Я чуть не рухнула с дивана. Я убрала волосы, но Бэрронса уже не было возле меня. Он поднялся и зашагал прочь.

— Мы вроде бы разговаривали?

— А ты вроде бы слушала меня непредвзято? Если это так, то да, мы разговаривали. Возможно, ты этого не поняла, ведь обычно я получаю в ответ лишь враждебность и обвинения….

— Ох! Это я от тебя получаю лишь враждебность и…

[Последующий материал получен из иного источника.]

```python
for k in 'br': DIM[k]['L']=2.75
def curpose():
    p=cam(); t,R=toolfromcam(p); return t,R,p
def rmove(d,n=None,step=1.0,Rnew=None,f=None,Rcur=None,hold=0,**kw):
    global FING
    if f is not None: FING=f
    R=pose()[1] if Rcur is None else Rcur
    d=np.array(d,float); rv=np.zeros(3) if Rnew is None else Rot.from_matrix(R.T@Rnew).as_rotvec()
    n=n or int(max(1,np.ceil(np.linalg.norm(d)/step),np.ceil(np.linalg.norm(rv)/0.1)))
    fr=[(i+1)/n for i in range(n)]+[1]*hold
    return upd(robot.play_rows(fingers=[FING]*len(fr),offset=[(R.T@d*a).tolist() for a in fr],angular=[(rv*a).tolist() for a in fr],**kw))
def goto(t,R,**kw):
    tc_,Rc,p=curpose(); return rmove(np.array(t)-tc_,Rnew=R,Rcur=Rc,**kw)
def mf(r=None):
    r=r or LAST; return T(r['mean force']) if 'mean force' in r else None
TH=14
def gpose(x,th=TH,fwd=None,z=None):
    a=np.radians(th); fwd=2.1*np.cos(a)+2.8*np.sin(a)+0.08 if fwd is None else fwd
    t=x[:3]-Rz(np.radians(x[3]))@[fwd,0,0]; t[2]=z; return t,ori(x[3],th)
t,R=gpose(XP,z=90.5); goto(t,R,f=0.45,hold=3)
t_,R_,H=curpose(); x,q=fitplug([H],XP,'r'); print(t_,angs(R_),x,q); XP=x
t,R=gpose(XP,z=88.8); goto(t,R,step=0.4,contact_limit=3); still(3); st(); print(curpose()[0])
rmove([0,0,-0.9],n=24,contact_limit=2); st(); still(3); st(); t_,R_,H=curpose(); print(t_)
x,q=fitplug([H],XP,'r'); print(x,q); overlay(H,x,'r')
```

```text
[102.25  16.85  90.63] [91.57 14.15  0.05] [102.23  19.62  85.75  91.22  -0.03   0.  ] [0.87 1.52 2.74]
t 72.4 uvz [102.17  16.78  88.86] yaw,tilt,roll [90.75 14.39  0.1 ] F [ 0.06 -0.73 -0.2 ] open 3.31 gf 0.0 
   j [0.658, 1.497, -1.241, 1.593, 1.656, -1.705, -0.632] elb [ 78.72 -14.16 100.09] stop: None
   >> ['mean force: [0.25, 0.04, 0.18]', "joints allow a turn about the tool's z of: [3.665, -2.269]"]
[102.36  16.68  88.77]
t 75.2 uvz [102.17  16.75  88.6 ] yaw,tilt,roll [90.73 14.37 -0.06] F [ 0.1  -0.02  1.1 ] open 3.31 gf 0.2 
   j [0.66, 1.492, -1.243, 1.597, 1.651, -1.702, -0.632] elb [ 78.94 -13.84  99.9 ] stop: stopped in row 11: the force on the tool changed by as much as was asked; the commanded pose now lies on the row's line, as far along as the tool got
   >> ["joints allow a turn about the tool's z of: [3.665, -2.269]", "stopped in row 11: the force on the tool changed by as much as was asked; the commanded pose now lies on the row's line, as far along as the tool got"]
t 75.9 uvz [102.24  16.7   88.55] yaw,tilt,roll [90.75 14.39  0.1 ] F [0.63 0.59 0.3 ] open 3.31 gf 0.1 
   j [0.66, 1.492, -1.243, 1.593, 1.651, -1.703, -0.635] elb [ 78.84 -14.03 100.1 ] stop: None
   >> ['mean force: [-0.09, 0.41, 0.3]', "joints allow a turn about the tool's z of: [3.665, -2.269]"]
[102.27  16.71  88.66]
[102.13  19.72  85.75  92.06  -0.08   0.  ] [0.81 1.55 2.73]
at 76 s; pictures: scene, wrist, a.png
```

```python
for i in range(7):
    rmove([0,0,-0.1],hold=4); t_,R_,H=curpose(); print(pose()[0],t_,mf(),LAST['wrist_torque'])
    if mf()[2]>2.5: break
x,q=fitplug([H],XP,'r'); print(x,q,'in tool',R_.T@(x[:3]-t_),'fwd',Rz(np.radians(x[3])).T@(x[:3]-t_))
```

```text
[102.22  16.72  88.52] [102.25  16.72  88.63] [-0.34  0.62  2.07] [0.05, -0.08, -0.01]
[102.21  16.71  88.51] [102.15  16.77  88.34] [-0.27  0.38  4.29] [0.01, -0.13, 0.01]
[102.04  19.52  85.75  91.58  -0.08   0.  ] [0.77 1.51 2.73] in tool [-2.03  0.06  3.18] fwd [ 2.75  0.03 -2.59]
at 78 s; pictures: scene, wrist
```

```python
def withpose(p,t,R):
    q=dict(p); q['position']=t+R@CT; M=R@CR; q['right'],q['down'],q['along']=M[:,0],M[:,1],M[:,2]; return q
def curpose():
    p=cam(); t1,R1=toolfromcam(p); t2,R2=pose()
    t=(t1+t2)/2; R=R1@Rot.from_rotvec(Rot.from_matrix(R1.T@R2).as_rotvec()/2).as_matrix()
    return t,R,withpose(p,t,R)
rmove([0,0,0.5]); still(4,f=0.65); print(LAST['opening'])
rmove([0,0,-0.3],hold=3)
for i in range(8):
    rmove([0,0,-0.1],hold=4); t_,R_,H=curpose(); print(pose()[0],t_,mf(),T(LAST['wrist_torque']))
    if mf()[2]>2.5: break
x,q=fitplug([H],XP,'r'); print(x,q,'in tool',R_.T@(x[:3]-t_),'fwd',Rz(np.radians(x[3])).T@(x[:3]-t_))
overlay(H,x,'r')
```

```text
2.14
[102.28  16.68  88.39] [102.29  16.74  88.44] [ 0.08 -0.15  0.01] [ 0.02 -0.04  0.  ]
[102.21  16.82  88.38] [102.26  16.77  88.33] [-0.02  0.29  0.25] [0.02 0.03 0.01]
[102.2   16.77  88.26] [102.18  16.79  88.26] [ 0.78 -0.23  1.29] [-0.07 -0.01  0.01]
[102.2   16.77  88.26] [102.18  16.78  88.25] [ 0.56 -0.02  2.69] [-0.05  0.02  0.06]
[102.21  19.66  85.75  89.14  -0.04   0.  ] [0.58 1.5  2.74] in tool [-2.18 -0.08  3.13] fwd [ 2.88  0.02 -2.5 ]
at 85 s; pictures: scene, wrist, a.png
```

— Вот, опять. Она шипит, я вздыбливаю холку. Проклятье, я чувствую, как у меня растут клыки. Вот что я вам скажу, мисс Лейн, — тихо добавил Бэрронс. — Если вы захотите со мной поговорить, отбросьте ту гору вещей, которыми имеете мой мозг вне моей пещеры, заходите и посмотрите, что вы там обнаружите. Вам может понравиться.

Он отвернулся и направился к черному ходу.

— Стой! Я все еще не знаю, что делать с Дэни.

— Значит, пока что это и есть ваш ответ. — Он остановился у двери. — Сколько еще вы собираетесь лукавить?

— Ну кто использует такие слова?

Бэрронс прислонился спиной к двери, скрестив руки.

— Ждать я буду недолго. А вам даю последний шанс.

— Не знаю, о чем ты.

Что он имел в виду? Бэрронс решил уйти от меня? От меня? Он никогда от меня не уходил. Он хранил мою жизнь. И всегда хотел меня. Я привыкла рассчитывать на это, как на воздух и еду.

— Во время отключки люди делают то, чего всегда хотели, но подавляли в себе это желание из страха перед расплатой. Боялись, что подумают о них другие. Боялись того, что могут обнаружить в себе. Или просто не хотели получить наказание от управляющего ими общества. Вам все равно, что думают о вас люди. Никто не станет вас наказывать. Отсюда вопрос: почему вы все еще боитесь меня? Что вам во мне неясно?

Я смотрела на него.

— Я хочу женщину, которую в вас разглядел. Но вы лицемерите, и я начинаю думать, что ошибся. Увидел то, чего нет.

Я сжала кулаки и проглотила протест. От слов Бэрронса меня разрывало на части. Одна Мак порывалась крикнуть: «Ты не ошибся я — это она!», вторая хотела оборвать все связи и сбежать, пока дьявол не заполучил остатки ее души.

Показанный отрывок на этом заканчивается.